How does Phenix handle adaptivity for challenging internet connections?
Phenix proprietary Adaptive Bitrate technology (United States Patent Application No. 62/663,182) transcodes streams into multiple resolutions and bitrates, enabling each viewer to dynamically receive the bitrate most suitable to his or her connection speed at any given time. All of this is accomplished while maintaining less than 500ms of end-to-end latency. The Adaptive Bitrate (ABR) capabilities for optimal stream quality are handled by the Phenix system according to each individual viewer’s network conditions.
The default ABR policy uses a resolution bitrate ladder similar to YouTube recommendations. Phenix will automatically transcode to the applicable quality layers below the published quality level. For example, if you publish an HD stream as the top layer, then Phenix automatically creates the appropriate SD, LD, VLD and ULD layers.

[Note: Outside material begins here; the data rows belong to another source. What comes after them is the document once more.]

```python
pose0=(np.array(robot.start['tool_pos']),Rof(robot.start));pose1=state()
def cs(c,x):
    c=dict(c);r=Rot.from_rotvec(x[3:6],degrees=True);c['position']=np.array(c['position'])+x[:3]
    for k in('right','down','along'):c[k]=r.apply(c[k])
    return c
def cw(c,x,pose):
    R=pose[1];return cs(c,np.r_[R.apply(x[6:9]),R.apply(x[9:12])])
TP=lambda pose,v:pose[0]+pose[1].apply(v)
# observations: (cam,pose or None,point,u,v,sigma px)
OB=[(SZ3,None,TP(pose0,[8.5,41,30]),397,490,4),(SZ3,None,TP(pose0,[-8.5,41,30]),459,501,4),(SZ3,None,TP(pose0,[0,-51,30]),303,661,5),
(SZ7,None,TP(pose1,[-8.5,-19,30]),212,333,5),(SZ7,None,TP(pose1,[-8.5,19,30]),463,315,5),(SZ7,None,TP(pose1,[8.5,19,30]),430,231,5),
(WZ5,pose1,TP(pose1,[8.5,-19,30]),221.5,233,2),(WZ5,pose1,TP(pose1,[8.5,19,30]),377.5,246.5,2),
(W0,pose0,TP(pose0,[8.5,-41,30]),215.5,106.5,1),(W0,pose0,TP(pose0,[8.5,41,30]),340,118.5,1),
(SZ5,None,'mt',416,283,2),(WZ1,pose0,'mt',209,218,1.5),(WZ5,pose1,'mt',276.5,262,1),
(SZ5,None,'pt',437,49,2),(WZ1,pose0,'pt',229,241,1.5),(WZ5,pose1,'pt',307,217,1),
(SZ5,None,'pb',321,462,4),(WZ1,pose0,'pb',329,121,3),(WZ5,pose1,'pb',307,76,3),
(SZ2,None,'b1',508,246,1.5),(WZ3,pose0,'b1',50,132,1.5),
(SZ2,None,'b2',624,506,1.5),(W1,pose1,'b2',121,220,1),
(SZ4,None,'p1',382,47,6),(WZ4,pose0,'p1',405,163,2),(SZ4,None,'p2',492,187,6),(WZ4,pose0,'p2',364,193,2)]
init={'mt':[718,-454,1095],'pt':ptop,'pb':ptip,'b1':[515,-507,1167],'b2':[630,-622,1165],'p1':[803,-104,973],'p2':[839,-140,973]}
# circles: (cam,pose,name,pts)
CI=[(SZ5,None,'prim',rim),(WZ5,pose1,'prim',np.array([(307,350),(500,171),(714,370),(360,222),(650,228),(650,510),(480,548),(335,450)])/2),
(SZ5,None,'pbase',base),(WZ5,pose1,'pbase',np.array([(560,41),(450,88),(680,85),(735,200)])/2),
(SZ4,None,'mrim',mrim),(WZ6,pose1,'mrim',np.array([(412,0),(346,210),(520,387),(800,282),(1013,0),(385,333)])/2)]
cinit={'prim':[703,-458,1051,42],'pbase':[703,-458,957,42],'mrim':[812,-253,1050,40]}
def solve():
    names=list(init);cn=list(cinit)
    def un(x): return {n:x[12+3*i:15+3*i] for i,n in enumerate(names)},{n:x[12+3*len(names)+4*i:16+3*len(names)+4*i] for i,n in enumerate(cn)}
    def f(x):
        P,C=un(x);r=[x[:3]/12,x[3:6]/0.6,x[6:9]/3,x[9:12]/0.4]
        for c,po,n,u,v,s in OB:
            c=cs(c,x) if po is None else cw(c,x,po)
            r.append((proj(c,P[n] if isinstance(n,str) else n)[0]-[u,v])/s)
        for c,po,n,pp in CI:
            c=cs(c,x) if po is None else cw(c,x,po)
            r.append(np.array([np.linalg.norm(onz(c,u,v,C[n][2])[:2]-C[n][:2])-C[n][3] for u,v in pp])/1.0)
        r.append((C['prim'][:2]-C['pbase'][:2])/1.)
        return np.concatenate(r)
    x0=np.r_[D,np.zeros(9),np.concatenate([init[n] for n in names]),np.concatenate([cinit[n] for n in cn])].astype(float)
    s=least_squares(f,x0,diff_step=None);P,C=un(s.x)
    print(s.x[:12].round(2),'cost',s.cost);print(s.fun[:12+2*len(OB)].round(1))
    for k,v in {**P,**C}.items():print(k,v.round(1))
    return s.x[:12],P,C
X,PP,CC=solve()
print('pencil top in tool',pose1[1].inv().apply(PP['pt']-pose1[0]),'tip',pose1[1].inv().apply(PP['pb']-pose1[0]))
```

There are no special requirements on the viewer side to enable ABR streaming. Phenix will automatically connect viewers to the highest quality layer that is sustainable for their network connection. This differs from other technologies such as DASH, which requires the viewer side to parse a manifest and choose a presentation based on bitrate and other factors. Viewers will switch between quality layers as needed throughout the duration of their streams.
Phenix real-time streaming is a packet based frame-by-frame approach, in contrast to the chunk-based approaches of HLS and DASH. Phenix uses a proprietary algorithm and architecture for dynamic keyframe generation that scales across large audiences in order to allow switching quality levels at any time for any viewer.